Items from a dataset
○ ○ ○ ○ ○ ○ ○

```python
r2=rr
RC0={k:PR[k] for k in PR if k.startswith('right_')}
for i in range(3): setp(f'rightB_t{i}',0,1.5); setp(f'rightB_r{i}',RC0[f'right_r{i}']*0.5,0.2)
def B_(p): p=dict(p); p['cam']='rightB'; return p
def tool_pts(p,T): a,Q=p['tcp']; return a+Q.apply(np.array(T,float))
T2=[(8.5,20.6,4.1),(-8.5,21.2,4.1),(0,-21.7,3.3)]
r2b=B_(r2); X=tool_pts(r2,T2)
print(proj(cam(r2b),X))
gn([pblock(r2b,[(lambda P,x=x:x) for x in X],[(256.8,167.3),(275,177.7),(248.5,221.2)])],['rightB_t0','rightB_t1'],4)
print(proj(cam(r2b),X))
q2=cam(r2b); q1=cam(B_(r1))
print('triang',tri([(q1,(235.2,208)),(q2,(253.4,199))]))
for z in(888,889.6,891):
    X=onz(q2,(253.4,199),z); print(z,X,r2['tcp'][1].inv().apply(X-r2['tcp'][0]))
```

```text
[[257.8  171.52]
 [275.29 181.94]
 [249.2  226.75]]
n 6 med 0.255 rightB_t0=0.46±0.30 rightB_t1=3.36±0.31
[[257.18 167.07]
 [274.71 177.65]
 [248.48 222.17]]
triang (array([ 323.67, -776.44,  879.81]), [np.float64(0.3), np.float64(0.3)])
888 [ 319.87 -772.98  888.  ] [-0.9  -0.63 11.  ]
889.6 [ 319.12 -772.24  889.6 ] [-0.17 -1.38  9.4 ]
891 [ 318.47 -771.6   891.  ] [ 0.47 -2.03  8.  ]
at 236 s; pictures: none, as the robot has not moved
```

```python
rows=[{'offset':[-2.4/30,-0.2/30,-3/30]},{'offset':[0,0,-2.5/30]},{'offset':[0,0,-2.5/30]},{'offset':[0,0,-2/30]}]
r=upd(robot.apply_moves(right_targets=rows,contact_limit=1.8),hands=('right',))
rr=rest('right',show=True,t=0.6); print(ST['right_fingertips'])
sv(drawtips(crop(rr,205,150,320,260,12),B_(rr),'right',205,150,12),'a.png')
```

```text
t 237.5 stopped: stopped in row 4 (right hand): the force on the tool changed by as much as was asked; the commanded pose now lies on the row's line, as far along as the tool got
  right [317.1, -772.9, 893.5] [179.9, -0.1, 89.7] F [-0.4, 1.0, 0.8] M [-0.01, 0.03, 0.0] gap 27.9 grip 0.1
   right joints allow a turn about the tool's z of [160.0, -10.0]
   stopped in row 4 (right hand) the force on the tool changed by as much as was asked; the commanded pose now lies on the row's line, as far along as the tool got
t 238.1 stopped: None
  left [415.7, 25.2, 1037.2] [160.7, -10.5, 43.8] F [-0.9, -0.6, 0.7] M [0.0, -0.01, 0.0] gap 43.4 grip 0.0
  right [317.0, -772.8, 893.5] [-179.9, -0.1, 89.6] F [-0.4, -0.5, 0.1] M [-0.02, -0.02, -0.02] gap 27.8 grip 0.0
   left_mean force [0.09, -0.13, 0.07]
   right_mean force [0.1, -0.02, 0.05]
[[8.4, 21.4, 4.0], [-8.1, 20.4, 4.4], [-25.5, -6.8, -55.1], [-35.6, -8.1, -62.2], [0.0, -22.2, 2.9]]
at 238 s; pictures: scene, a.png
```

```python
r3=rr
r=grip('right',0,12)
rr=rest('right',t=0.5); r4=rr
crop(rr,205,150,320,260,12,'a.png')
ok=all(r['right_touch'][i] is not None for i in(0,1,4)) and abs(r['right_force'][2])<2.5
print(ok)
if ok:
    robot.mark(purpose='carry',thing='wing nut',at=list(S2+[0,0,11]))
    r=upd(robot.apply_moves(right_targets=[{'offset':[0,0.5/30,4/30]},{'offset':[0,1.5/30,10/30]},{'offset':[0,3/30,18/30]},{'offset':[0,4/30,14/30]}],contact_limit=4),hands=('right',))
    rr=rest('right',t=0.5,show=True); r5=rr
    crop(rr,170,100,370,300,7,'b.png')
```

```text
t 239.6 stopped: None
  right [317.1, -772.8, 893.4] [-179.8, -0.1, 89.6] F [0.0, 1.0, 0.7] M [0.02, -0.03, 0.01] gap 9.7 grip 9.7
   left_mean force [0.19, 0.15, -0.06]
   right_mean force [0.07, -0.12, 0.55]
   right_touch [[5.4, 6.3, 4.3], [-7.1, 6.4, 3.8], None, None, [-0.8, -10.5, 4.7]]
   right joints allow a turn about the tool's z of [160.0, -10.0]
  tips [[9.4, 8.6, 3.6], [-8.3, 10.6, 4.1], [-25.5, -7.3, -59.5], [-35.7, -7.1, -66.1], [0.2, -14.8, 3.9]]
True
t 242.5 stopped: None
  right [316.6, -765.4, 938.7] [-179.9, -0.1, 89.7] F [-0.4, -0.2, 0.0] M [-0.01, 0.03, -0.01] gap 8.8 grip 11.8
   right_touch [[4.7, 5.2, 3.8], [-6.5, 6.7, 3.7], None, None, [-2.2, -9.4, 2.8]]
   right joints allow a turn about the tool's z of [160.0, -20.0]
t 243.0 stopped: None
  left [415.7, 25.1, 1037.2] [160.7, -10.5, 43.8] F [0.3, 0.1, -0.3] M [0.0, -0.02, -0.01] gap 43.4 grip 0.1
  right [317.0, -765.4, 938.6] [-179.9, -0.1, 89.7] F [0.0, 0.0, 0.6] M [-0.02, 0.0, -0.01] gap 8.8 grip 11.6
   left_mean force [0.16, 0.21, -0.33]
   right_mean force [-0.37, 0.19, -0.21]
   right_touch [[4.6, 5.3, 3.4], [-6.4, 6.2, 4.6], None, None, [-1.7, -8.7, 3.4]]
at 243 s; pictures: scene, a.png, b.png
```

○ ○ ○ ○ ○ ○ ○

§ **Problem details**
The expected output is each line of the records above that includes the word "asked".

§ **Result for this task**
t 237.5 stopped: stopped in row 4 (right hand): the force on the tool changed by as much as was asked; the commanded pose now lies on the row's line, as far along as the tool got
   stopped in row 4 (right hand) the force on the tool changed by as much as was asked; the commanded pose now lies on the row's line, as far along as the tool got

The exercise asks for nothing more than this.